WASHINGTON — Can the president legally order a drone strike to kill an American on U.S. soil?
WASHINGTON — Can the president legally order a drone strike to kill an American on U.S. soil?
Attorney General Eric Holder wrote this week in a letter to Sen. Rand Paul, R-Ky., that he could envision “an extraordinary circumstance in which it would be necessary and appropriate” to use such lethal force.
Those words touched off a heated debate in the Senate on Wednesday over when and where the president can order the killing of U.S. citizens designated as enemy combatants.
President Barack Obama and his aides have said that targeted killings of Americans must be governed by some due process. But they have resisted public disclosure of their rules. Until this week, the administration had refused to allow even members of the Senate Intelligence Committee to read most of the legal opinions that justified the one known drone killing of an American, the attack on Anwar al-Awlaki in 2011 in Yemen.
The debate burst into public view on Capitol Hill. On the Senate floor, Paul filibustered the nomination of John Brennan to be the new director of the CIA, imploring colleagues to join him and criticizing Obama for refusing to categorically rule out the use of lethal force against terror suspects in this country. Brennan has been a chief architect and defender of the administration’s drone war.
“Are we so complacent with our rights that we would allow a president to say he might kill Americans?” Paul asked. “No one person, no one politician should be allowed … to judge the guilt of an individual and to execute an individual. It goes against everything we fundamentally believe in our country.”
Paul showed no sign of giving up, holding the floor for more than eight hours and continuing to talk into the night. He demanded a public promise from the White House to never target drones against Americans in the U.S. Paul insisted he was not objecting to the use of lethal force to repel an attack but said the administration was claiming a far broader power.
“Do we want martial law in this country?” Paul asked, mocking the claim that the entire world can be considered a battlefield in the war against al-Qaida and other terrorist groups. “The hell this is a battlefield! This is our country.”
“If there was an ounce of courage in this body, I would be joined by others in telling the president that no president has the authority to kill Americans without trial,” Paul declared to a near-empty chamber. As the afternoon wore on, his words appeared to have had an impact, as several Republican colleagues and Democrat Ron Wyden of Oregon joined the filibuster, delaying a final vote on Brennan’s nomination at least until Thursday.
Simultaneously, Holder was testifying to the Senate Judiciary Committee, where senators tried to pin him down about the limits of the power the government was claiming.
In his letter, Holder had said he hoped “no president will ever have to confront” the need to order the killing of an American on U.S. soil.
But, he added, “it is possible, I suppose, to imagine an extraordinary circumstance in which it would be necessary and appropriate under the Constitution and applicable laws for the president to authorize the military to use lethal force within the territory of the United States.” He mentioned the attacks on the World Trade Center and the Pentagon on Sept. 11, 2001, as a possible example.
That explanation did not satisfy several members of the committee.
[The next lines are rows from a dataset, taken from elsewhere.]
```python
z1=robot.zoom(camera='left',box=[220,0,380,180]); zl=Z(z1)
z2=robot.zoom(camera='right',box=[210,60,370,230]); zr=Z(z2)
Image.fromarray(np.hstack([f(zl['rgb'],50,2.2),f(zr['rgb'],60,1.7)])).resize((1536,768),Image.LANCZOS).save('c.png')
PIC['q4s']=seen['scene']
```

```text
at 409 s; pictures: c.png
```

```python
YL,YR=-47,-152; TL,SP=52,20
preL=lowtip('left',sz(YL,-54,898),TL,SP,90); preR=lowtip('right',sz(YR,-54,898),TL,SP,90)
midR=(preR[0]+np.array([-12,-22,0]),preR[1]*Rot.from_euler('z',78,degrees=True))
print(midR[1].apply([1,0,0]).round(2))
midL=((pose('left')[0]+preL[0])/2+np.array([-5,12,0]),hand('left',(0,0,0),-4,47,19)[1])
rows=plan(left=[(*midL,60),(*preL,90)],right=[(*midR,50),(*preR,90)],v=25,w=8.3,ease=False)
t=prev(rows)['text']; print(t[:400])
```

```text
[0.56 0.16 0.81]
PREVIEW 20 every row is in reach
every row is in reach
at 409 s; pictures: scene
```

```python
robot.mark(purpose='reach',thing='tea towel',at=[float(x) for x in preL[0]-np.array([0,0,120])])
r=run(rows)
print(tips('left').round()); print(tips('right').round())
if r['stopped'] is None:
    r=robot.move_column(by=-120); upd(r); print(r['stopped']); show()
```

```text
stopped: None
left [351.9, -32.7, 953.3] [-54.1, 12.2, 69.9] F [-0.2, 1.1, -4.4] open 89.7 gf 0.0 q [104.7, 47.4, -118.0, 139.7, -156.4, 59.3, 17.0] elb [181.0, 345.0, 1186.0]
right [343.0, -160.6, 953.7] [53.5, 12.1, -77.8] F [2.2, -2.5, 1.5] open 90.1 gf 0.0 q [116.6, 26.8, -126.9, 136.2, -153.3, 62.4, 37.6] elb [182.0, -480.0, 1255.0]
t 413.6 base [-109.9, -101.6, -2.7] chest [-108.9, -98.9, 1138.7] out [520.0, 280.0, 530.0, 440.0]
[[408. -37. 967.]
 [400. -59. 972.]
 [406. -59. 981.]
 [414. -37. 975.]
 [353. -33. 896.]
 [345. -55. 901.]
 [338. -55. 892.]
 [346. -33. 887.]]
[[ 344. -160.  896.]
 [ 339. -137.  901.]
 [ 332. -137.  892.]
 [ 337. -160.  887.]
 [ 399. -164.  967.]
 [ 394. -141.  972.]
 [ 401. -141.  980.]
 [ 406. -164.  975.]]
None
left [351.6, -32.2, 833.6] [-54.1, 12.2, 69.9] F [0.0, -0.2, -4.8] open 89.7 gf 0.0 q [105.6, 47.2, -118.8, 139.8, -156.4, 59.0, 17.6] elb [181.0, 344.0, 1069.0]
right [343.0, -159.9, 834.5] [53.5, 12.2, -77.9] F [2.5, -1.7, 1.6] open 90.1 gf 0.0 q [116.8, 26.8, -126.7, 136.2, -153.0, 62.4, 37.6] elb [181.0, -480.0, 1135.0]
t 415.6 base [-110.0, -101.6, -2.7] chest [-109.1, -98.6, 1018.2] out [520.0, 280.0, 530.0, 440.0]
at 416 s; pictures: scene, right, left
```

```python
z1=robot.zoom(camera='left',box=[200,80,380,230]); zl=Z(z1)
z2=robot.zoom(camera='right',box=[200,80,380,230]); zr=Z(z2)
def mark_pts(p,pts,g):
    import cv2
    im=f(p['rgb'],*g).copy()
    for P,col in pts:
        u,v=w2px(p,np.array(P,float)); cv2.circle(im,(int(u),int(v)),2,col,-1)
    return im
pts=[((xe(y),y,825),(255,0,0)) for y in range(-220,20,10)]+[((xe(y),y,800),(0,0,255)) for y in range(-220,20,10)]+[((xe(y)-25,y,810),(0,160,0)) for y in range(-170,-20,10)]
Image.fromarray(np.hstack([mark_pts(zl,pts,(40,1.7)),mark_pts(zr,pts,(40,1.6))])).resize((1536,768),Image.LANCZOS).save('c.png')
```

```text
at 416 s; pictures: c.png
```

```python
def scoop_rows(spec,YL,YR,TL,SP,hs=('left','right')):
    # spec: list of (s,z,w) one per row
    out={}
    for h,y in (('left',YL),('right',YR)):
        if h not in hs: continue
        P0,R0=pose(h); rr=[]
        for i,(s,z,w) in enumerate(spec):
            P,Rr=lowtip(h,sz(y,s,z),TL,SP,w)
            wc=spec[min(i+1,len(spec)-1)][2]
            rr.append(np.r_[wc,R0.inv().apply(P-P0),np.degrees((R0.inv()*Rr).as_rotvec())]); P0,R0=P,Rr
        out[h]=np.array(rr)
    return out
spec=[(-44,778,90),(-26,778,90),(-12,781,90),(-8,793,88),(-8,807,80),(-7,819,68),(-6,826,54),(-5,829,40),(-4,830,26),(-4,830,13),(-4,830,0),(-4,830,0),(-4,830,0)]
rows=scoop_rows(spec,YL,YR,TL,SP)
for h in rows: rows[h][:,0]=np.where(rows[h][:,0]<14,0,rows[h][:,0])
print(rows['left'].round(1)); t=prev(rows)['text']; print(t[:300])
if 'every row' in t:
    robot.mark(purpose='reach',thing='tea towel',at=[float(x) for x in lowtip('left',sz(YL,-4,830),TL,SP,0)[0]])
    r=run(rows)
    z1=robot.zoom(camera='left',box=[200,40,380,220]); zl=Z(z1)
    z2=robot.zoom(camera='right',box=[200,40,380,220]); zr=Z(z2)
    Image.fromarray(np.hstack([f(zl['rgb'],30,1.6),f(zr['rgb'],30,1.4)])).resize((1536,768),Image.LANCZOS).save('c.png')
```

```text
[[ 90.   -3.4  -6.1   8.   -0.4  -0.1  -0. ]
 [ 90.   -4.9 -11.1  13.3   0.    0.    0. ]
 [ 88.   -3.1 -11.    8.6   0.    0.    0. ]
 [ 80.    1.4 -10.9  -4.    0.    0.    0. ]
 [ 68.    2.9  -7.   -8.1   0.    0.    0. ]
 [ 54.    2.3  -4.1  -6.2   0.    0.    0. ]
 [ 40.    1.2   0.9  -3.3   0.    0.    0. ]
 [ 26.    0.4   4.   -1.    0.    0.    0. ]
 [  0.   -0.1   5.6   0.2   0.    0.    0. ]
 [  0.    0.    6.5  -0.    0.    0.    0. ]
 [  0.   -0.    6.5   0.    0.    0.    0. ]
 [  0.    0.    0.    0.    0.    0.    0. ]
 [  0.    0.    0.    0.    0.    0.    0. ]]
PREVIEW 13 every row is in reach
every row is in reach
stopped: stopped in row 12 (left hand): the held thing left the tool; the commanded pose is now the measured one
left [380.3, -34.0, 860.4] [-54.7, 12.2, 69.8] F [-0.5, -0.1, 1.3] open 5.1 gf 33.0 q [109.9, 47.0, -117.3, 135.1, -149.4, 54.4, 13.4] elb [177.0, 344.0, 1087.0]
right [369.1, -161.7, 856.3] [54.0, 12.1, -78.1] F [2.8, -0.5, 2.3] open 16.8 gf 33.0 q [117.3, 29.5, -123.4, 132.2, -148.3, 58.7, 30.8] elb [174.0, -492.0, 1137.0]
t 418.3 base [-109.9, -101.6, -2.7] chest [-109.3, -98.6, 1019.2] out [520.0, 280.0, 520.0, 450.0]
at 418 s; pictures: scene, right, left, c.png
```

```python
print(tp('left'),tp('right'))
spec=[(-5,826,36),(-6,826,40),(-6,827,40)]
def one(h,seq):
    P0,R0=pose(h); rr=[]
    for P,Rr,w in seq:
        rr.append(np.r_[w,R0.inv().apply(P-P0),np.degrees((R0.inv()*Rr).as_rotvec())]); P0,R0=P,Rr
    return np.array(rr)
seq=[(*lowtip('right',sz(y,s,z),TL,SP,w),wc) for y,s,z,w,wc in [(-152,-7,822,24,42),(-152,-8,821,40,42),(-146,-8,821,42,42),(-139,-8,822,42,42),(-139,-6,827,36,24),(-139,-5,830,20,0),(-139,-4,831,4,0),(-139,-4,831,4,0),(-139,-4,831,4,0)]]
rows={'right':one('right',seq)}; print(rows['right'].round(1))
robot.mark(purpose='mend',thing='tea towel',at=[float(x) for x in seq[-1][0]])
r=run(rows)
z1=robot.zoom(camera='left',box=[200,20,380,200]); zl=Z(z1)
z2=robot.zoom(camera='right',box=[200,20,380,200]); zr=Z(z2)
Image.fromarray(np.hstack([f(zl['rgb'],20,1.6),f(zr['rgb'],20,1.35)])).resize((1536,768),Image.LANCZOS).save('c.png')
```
The letter “raises many questions for citizens on when the government can kill them,” said Sen. Chuck Grassley, R-Iowa. Sen. Ted Cruz, R-Texas, demanded to know what in the Constitution gives the president or anyone else the power to kill an American terrorist suspect “sitting quietly in a cafe in the U.S.” who at that time is not posing an immediate threat.
After initially saying only that killing a suspect in that sort of circumstance would not be “appropriate,” Holder eventually told Cruz that such an attack would not be constitutional. He also said that he expected Obama to speak more publicly about the issue in the near future. “I think there is a greater need for transparency, a greater need for appropriately sharing information, and we are struggling with how to do that, but it is something that the president feels strongly about,” he said.
Although Republicans asked most of the questions, the issue did not break down cleanly on partisan lines.
South Carolina Republican Lindsey Graham applauded the administration’s drone policy. “In every war we’ve had, unfortunately, American citizens have sided with the enemy. They’ve been few in number, but that does happen,” he said.
A battery of Patriot missiles now guards the U.S. Capitol against attack, he noted. “Let’s go back in time,” he said. “What would we all give to have those Patriot missile batteries available” on Sept. 11.
Using them to blow up one of the airliners aimed at the World Trade Center or the Pentagon “would have meant that we would have lost a planeload of American citizens, but we’d save thousands more. That’s the world in which we live in,” he said.
“I want to stand by you and the president to make sure that we don’t criminalize the war and that the commander-in-chief continues to have the authority to protect us all,” he told Holder.
“And I’ve got a lot of my colleagues who are well-meaning, but there is only one commander-in-chief in our Constitution.”
Holder, clearly uncomfortable, repeatedly told the committee his letter had merely dealt with the unlikely possibility of an extreme event. He stressed that there is no plan to broaden the administration’s drone program to aim at targets inside U.S. borders.
“It’s hard for me to imagine a situation where that would occur,” he said.